By C.V. Moore
Built in the 1940s as a summer camp for children of Electro Metallurgical Company (“EMCO”) workers in Alloy, Camp Brookside is transforming from a lost world to a place where youth can find themselves.
This 30-acre river island in the New River, dotted with solid oak bunkhouses, a mess hall, and other classic camp structures, will soon become the National Park Service’s premier East Coast residential work camp.
As soon as next summer, New River Gorge National River will join ranks with two of the country’s most renowned national parks — Yosemite and Yellowstone — to offer underserved youth from all over the country the opportunity to spend their summers working, learning, and playing outdoors.
A visit to Camp Brookside these days feels a bit like a journey back in time. A turn from Route 20 in Summers County brings you to an old, one-room C&O Railroad depot.
There, decades ago, campers from Upper Kanawha Valley towns like Boomer and Falls View got off the train and walked down a dirt road toward their small Shangri-La.
Crossing a wooden bridge over an old mill slough, they arrived finally at a small clearing where seven neat white bunkhouses with names like Buffalo Bill, Kit Carson, and General Custer nestled in the pines near Brooks Falls.

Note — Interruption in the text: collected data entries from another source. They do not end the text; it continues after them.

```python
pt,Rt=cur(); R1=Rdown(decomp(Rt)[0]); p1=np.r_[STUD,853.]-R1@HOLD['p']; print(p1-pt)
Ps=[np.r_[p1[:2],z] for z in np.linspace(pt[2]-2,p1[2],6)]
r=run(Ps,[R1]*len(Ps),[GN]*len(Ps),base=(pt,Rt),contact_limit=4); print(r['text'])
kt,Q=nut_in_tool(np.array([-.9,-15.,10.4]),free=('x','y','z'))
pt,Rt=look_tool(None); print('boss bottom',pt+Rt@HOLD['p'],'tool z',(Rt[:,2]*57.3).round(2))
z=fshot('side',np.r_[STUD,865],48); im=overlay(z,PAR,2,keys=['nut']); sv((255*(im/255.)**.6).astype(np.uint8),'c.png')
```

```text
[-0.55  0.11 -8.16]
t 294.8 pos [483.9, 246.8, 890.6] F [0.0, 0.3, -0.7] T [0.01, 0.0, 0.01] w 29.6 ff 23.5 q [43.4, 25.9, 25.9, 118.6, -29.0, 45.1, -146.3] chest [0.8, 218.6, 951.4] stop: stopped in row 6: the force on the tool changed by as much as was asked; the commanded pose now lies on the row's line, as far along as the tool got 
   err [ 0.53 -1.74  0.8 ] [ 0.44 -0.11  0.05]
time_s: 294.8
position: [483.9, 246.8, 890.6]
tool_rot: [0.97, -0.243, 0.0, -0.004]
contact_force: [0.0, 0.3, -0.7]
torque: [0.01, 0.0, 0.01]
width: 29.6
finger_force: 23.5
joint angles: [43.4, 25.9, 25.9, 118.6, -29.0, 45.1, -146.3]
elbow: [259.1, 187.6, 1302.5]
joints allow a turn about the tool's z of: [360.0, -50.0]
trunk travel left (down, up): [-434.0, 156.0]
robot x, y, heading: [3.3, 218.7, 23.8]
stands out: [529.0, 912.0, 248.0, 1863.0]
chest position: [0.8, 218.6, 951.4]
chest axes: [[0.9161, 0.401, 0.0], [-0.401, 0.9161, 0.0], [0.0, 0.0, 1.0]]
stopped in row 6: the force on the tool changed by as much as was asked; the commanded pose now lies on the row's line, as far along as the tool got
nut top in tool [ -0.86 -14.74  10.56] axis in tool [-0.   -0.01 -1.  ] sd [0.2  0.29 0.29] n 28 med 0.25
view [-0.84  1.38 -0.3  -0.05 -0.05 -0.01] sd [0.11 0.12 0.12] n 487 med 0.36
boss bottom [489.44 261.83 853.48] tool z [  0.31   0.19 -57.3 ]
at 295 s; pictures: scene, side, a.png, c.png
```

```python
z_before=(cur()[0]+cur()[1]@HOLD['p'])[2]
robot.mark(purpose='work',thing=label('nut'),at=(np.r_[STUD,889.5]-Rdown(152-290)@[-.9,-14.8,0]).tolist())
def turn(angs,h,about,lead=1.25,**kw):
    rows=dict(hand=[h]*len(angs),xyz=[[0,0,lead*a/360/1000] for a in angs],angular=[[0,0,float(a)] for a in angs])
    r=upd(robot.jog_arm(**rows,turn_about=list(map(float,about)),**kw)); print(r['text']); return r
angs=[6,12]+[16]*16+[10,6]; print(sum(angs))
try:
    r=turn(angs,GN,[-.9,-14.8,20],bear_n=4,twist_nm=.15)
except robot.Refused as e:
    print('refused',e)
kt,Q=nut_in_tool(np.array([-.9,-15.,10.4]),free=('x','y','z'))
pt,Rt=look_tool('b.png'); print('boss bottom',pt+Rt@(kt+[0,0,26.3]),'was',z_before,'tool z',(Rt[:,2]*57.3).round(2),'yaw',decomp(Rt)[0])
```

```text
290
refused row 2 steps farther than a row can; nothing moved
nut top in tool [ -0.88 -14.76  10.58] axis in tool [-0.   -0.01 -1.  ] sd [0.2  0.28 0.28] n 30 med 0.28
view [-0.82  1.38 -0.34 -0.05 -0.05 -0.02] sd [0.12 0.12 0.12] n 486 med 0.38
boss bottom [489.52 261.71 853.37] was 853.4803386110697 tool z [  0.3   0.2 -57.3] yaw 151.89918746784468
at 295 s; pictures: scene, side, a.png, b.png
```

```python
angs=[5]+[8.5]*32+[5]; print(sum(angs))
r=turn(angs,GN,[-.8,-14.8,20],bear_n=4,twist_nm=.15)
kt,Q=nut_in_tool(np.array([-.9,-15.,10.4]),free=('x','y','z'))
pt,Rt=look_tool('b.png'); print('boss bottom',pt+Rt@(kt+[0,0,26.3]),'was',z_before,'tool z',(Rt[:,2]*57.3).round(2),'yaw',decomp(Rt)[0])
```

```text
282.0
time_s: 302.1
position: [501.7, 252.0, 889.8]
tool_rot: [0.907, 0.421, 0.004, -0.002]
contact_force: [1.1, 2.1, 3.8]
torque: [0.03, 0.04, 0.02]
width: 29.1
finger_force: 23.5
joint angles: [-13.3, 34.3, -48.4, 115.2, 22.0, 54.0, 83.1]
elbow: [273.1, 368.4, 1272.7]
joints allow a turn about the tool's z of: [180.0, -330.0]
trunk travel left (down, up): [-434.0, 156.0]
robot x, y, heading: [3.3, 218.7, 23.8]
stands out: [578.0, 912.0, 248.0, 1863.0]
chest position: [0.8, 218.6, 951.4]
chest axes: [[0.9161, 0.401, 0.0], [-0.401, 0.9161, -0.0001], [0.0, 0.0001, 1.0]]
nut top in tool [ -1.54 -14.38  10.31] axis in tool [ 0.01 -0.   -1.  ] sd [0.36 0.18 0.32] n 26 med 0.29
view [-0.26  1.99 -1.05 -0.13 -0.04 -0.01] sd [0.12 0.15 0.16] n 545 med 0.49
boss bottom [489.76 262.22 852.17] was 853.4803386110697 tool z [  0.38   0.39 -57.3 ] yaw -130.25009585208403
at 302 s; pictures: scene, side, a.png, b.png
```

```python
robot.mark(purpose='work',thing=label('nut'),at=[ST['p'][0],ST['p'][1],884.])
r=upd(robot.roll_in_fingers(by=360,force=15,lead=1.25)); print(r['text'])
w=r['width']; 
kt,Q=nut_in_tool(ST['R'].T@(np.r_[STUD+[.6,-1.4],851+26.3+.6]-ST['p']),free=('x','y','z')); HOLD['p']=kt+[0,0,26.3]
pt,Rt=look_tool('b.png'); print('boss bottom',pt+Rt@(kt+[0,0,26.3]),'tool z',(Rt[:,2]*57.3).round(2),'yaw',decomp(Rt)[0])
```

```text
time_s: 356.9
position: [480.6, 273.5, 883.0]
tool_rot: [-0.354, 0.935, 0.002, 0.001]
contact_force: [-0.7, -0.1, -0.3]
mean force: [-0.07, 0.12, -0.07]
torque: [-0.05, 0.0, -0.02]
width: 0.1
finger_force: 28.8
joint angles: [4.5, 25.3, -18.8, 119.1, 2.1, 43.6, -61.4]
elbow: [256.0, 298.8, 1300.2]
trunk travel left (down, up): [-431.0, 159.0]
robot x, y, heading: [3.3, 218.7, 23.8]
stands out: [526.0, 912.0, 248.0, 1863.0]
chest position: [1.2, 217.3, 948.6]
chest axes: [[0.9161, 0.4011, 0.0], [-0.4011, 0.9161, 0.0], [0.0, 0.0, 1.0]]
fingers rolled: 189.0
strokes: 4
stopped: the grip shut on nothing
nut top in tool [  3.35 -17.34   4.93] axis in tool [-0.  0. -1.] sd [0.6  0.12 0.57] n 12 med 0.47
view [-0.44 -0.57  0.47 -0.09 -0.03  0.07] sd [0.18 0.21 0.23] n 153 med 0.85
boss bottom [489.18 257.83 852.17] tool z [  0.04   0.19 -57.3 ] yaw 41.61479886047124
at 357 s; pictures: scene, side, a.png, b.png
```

“The facilities didn’t change over the period of time it was in operation, and when they sold it to us, everything was still there. We talk about historical integrity, and everything at Camp Brookside is there and in good condition,” said Richard Segars, a historical architect with NPS.
Last summer’s derecho wiped out a lot of trees, opening the cabins up to the sky, but nearly all the other historic features are intact.
Graffiti from the bygone days of Camp Brookside still emblazons the interior walls of bunkhouses, which became home to thousands of EMCO boys and girls for a brief but busy period each summer.
One of those kids was Fred Buckley, 74, of Mount Hope. Born in Alloy, both of Buckle’s parents worked for EMCO, just as did he at one point. On a recent visit to Camp Brookside, memories of his summers there came flooding back.
All year, he saved up for the $25 registration fee by cutting grass, collecting pop bottles, and running errands for neighbors. Some years he couldn’t scrounge enough. But when he could manage it, his two weeks along the river were a break from otherwise busy summers of earning money for the family.
“It was a blast, the whole thing,” he said. “You could go horseback riding, swimming, shoot rifles. You had crafts to do; you played ball. They had nature study to teach you about the trees, set a snare. You looked forward to it every year.”
Kids were divided into “tribes” and attended council fires at night, where they played rowdy games like Johnny Ride the Pony, Chicken Fight, and Pop the Whip.
“It was just good, clean fun, having a competition by the firelight,” said Buckley. “When it was all over, of course, we had a nurse there that took care of the scratches and scrapes that boys is going to get.
“Some of the cooks at the mess hall, they were there, and as we went to our cabins at night, we’d sing ‘Goodnight Ladies’ to them.”
Buckley said he’s glad the camp is coming back to life. He donated the Junior NRA patch he earned at Camp Brookside to NPS when he learned of the project.
“I think it’s great,” he said. “It gets the kids away from electronics. You wasn’t even allowed to bring a radio with you up there. Nowadays, kids got strong thumbs but that’s about it. Get them out into nature and let them see something about what it’s really like.”
That’s exactly the idea that makes Robin Snyder’s eyes light up at the mention of Camp Brookside. She says this project was a big reason why she came to New River to work as the park’s chief of interpretation. Previously she served as NPS’s youth and volunteer coordinator for the Northeast region, where she likewise kindled her passion for youth programs.
“It’s hard for me to put into words the potential this place has,” said Snyder. “The sky is the limit.”
“People know Yosemite. We want people to know Brookside,” adds Marie Walker, director of development for the Citizens Conservation Corps of West Virginia.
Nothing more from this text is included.